Имперцы ушли и возвращаться не спешили. Наконец-то Лео смог уже подойти к телам. На земле лежал безголовый кучер в дымящейся одежде. Куда делась его голова выяснить так и не удалось. А вот женщина почти не пострадала. Красивая даже в смерти. Светлые растрепанные сейчас волосы некогда были уложены в замысловатую прическу в виде короны. Белоснежное платье, сшитое по имперской моде, светилось в сумерках и больно, чуть ли не до слез, резало глаза Лео. По странному стечению судьбы к ткани даже капля грязи не прилипла, хотя бледно-сиреневый плащ оказался в разводах крови, копоти, земли и травы. Лицо… Лео боялся вглядываться и вместе с тем старался запомнить навеки застывшие черты. Впрочем, в ней еще оставалась жизнь, Лео не сразу ее заметил, ведь гибель он ощущал гораздо ярче — слабая, угасающая, она вся сосредоточилась внутри большого живота.
— Я думал, ты прибудешь только утром, — заметил Сестрий Шейн-Цийн.
Лео не ответил. Как же он хотел спасти эту женщину!
Впрочем, чего уж теперь? Теперь поздно. Поздно для нее, но не…
— Ты, лекарь, собираешься смотреть, как мальчишка умирает?! — рявкнул он.
Ссутулившийся за правым плечом Сестрия лекарь-проповедник проклятой религии жажды чужих страданий сильнее склонил голову. Он хоть и согласился с приказом своего командира, даже шага к лежащим не сделал.
— Я к тебе обращаюсь… — голос Лео упал до шепота и уполз в едва слышимый людям низкий шелест, заставляющий вжимать голову в плечи и хвататься за грудь и более стойких и смелых, чем погань светлая.
— Я не собираюсь обрекать эту душу на страдания, — несмотря на жалкий вид, голос лекаря был тверд. — Мертворождение осечек не дает.
— Мразь… — кулаки сжались сами собой. Лео глянул на тварь в человечьем, более того, лекарском обличии в упор. Заметил, как Сестрий быстрым движением ушел в сторону с линии возможной атаки. Как расступились стоявшие рядом пограничники. С удивлением понял, что артефакта, который на всякий случай всегда таскал с собой, в кармане отсутствует. Где сам артефакт неясно, а значит, надеть его не получится и ауру смерти ничто не удержит. Она уже устремилась к лекарю, принялась обволакивать его…
Пытка для любого светлого, тем не менее пошла лекарю на пользу. Горбиться он перестал, лицо поднял, с ненавистью и с какой-то безумной восторженностью взглянув на Лео.
— Ты проклят, и он — тоже! — даже не воскликнул, провозгласил лекарь. — Но у твоей матери, некромант, не хватило совести удавить тебя в утробе, а может, она сама была грязной труполюбкой, я о том не знаю, да и знать не хочу. Но уж этому отродью я точно не позволю появиться на свет!
— Лео Горг Нестра-Лейн! — выкрикнул Сестрий, то ли намереваясь остановить неотвратимое, то ли, наоборот подтолкнуть. — Не нужно!
Лео криво усмехнулся, посмотрел на свои ладони. Тьма на них была настолько осязаемой, что казалась глиной — лепи, что пожелаешь. Мог бы и фигурку лекаря, а потом отвернуть ей голову.

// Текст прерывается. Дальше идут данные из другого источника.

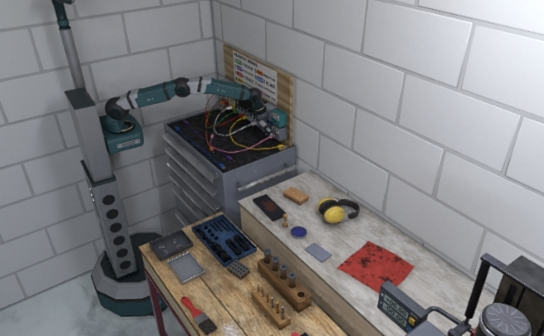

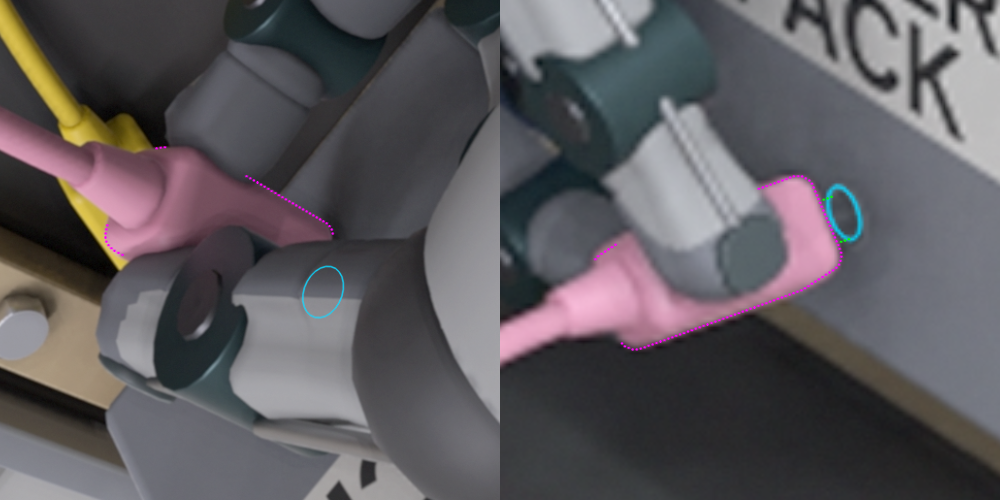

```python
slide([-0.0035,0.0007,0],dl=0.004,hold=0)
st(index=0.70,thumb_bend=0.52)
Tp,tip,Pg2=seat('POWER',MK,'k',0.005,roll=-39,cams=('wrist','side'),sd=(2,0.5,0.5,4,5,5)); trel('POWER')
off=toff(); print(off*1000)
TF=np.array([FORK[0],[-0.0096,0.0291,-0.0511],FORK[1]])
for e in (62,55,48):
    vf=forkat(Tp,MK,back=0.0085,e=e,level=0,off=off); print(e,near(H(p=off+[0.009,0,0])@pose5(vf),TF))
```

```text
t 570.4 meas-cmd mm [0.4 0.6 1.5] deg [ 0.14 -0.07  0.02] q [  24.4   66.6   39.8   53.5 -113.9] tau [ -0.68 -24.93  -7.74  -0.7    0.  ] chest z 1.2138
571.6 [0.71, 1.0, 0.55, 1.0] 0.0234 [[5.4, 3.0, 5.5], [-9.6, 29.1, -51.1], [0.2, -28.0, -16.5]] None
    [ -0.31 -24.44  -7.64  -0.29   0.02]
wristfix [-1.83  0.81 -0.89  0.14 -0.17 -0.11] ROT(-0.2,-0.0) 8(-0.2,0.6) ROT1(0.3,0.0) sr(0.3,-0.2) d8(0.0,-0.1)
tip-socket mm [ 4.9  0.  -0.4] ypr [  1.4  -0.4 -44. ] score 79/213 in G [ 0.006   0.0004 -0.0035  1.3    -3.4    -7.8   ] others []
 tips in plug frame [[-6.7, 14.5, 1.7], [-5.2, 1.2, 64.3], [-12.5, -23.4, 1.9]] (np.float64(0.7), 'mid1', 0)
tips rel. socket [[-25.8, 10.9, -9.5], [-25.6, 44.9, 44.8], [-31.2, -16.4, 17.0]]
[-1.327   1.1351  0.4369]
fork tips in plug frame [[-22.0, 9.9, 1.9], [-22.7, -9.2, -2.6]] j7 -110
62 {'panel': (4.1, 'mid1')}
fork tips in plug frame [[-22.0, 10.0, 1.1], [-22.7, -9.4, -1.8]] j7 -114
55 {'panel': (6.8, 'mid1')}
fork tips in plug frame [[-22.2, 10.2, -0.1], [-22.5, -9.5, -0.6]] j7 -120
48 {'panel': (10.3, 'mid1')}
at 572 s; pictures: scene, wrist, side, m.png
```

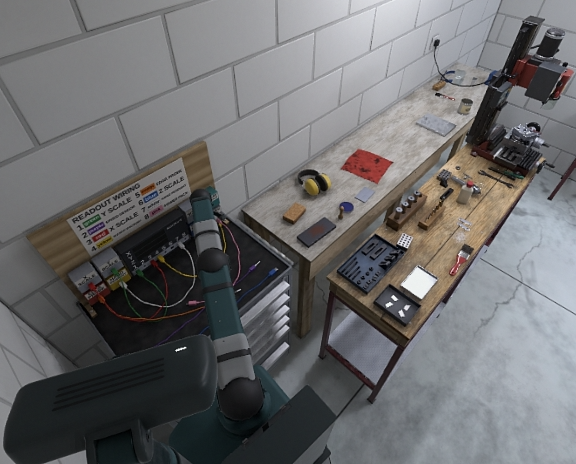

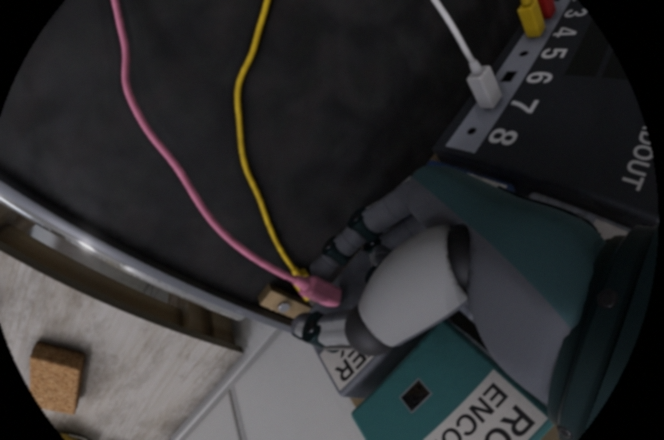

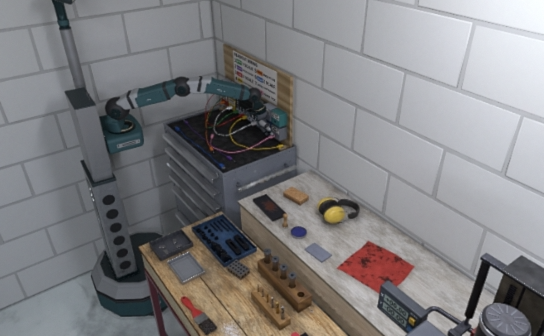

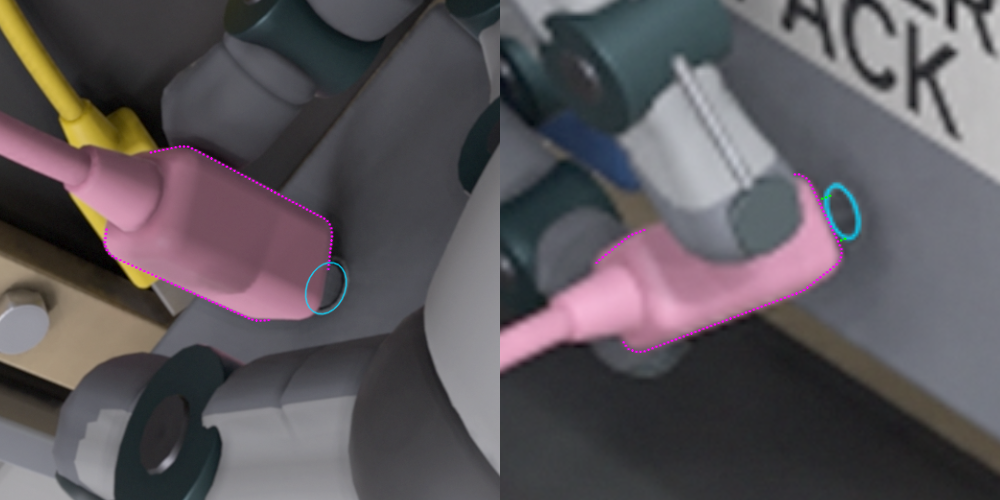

«Вот оно: проявление светлой мягкой силы проклятой единобожной империи, — с печалью и морской волной накатившей усталостью подумал он. — А ведь лекари приносят клятву, по которой бесценна и священна любая жизнь: светлая, темная, нейтральная — без разницы. Их магия и суть — цена этой клятвы. Отступника теперь сожрет его же сила».
— Для лекарей любая жизнь свята, — на свой манер повторил Сестрий его мысли. — Не марайся, некромант. Лекарь, изменивший клятве, так и так не проживет долго.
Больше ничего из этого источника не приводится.